Global Economics & Market Strategy

Economics Weekly View: US FOMC’s QT Taper is Likely Inflationary

03 May 2024
 

Barnabas Gan

Acting Group Chief Economist & Head, Market Research


 

  • We look for further global inflationary pressures in 2H24, whereby upside in price pressures will likely be exacerbated by the US FOMC’s decision to shrink its balance sheet at a slower pace starting in June. The shrinking, also known as Quantitative Tightening (QT) Taper, will reduce the monthly cap on Treasuries to mature without being reinvested to US$25 billion (from US$60 billion) while keeping the cap on mortgage-backed securities unchanged at US$35 billion. We see three key observations: (1) the lower amount of Fed Treasury holdings to mature may cushion the negative growth impact on the US money supply, (2) whereby the US M2 money supply leads US core CPI by around 18 months (See Figures 39 and 40), and (3) the decision to taper the QT may be viewed to be less restrictive on policy by allowing more maturing USTs to be invested. 
     
  • We keep our forecast for one FFR cut by December 2024 to 5.0 – 5.25%, with the risks for no rate cuts increasingly magnified at this juncture. With the US FOMC opting for a less restrictive open market operation (OMO) approach, as aforementioned, we see little risk of a counter-productive rate hike decision this year. US March’s core PCE inflation persisted at 0.3% MoM, thus reinforcing our forecast for year-end print to surpass its 3.0% handle. Suffice it to say, US prices are not on the path towards 2.0% in 2024, and ongoing US labour market strength (note tonight’s nonfarm payrolls) will further persuade market pricing out effects of FFR cuts towards end-year and 2025 instead. The current market pricing of the first FFR cut is on November 2024, which will likely be adjusted towards December in the coming weeks. 
     
  • The caveat to an earlier-than-expected rate cut must be met with several essential conditions. First, with inflation being the fundamental argument here, FFR cuts may materialise should overall US inflation slow materially to around 0.0 – 0.1% MoM (the case will be strengthened if MoM turns negative).
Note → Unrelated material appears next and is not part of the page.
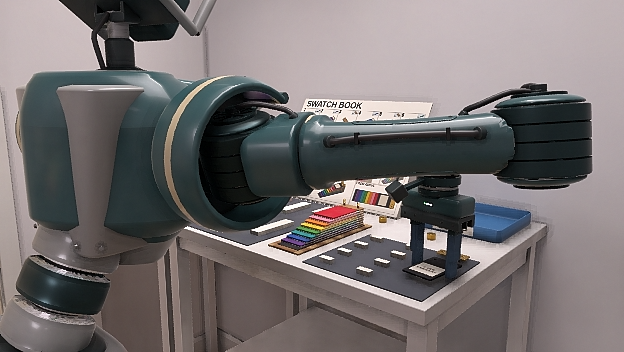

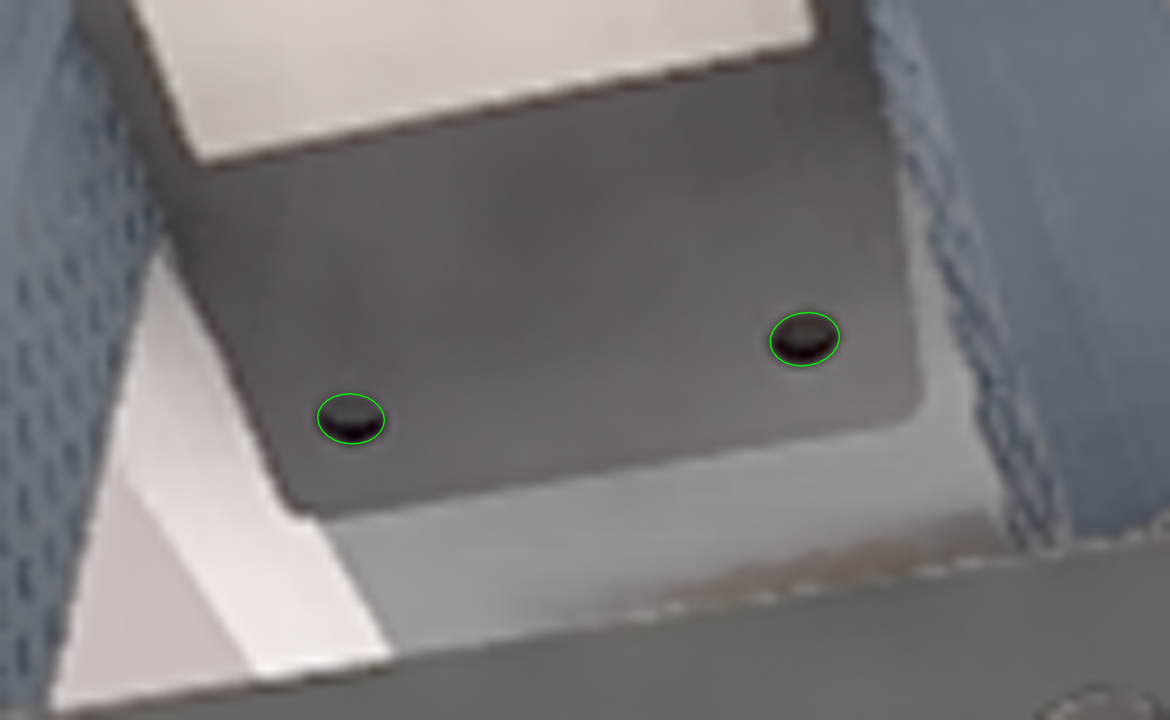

Second, even if inflation stays elevated, a sudden deterioration of US labour conditions and potential global recessionary cues could persuade the Fed to pursue maximum employment instead of price stability. Third, from an exogenous perspective, protracted geopolitical tensions (see our thematic report) that may derail the current global economic growth trend may also give reason for accommodative policies.
     
  • Fundamentally, we continue to like the DXY, albeit we recognise technical indicators that may inject interim weakness. The continued pricing out of FFR cuts (or should market voices centring on rate hikes intensify) will continue to support the DXY. In the following weeks, the downside in RSI at neutral levels, with MACD extending its bearish divergence, could persuade short-term profit-taking until indicators signal otherwise. We think fundamentals will eventually prevail, with the DXY approaching 110 in 2Q24 while the UST 10YR yields a trend towards 5.0% in the same period. 
     
  • Next week’s key data include Malaysia’s BNM meeting, whereby we expect policymakers to leave its benchmark rate unchanged at 3.0%. We are also closely eyeing Indonesia’s 1Q24 GDP print, where we are pencilling 5.07% YoY (-0.87% QoQ). Separately, we published a thematic report on the IDR, whereby we expect USD/IDR to remain elevated above 16,000 throughout 2024, reaching its peak in 2Q24 before stabilising on a flat trajectory towards the year-end.